Additionally, there even exist cats which express all three natural types of cat hair in different lengths and structures, which form three different layers. These cats are called triple-coated. Siberians and Neva Masquerades are known for their unique triple coats,^[46] which provided their landrace ancestors with extra insulation to withstand their arctic habitat.

Coat mutations

There have been many genes identified that result in unusual cat fur. These genes have been discovered in random-bred and purebred cats worldwide, and are sometimes selectively bred into new breeds or breed varieties. Some of the genes are in danger of going extinct because the cats are not sold beyond the region where the mutation originated or there is simply not enough demand for cats expressing the mutation.

In many breeds, coat gene mutations are perceived as unfavourable. An example is the rex allele which appeared in Maine Coons in the early 1990s in Germany, the UK and the US.

Fur length

Cat fur length is governed by the Length gene in which the dominant form, L, codes for short hair, and the recessive l codes for long hair. In the longhaired cat, the transition from anagen (hair growth) to catagen (cessation of hair growth) is delayed due to this mutation.^[48] A rare recessive shorthair gene has been observed in some lines of (silver) Persian where two longhaired parents have produced shorthaired offspring.

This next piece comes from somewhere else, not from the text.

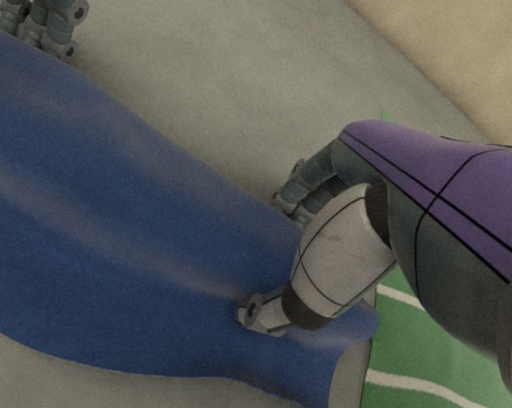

The Length gene has been identified as the fibroblast growth factor 5 (FGF5; M3X9S6) gene. The dominant allele codes for the short coat is seen in most cats. Long coats are coded for by at least four different recessively inherited mutations, the alleles of which have been identified.^[49] The most ubiquitous is found in most or all long haired breeds while the remaining three are found only in Ragdolls, Norwegian Forest Cats, and Maine Coons.

Curly-coated

Main article: Rex mutation

There are various genes producing curly-coated or "rex" cats. New types of rex arise spontaneously in random-bred cats now and then. Some of the rex genes that breeders have selected for are:

• Devon Rex
  • Mutation in KRT71 (E1AB55), the same gene causing hairlessness in Sphynx cats. re is an allele completely recessive to the wildtype and completely dominant to hr found in Sphynx.^[50]
• Cornish Rex
  • Mutation in LPAR6 (A0A5F5XLZ8). A completely recessive allele termed r.^[51]
• Ural Rex
  • Mutation in LIPH.^[52]
• German Rex
  • Provisionally an allele termed gr. Same locus as Cornish, but proposed as a different allele. However, most breeders consider the German Rex to have r/r genotype.
• Oregon Rex (extinct)
  • A hypothetical recessive allele termed ro.
• Selkirk Rex
  • A dominant allele termed Se, although sometimes described as an incomplete dominant because the three possible allele pairings relate to three different phenotypes: heterozygous cats (Se/se) may have a fuller coat that is preferred in the show ring, while homozygous cats (Se/Se) may have a tighter curl and less coat volume. (se/se type cats have a normal coat.) This phenomenon may also colloquially be referred to as additive dominance.
• LaPerm
  • Provisional completely dominant Lp allele.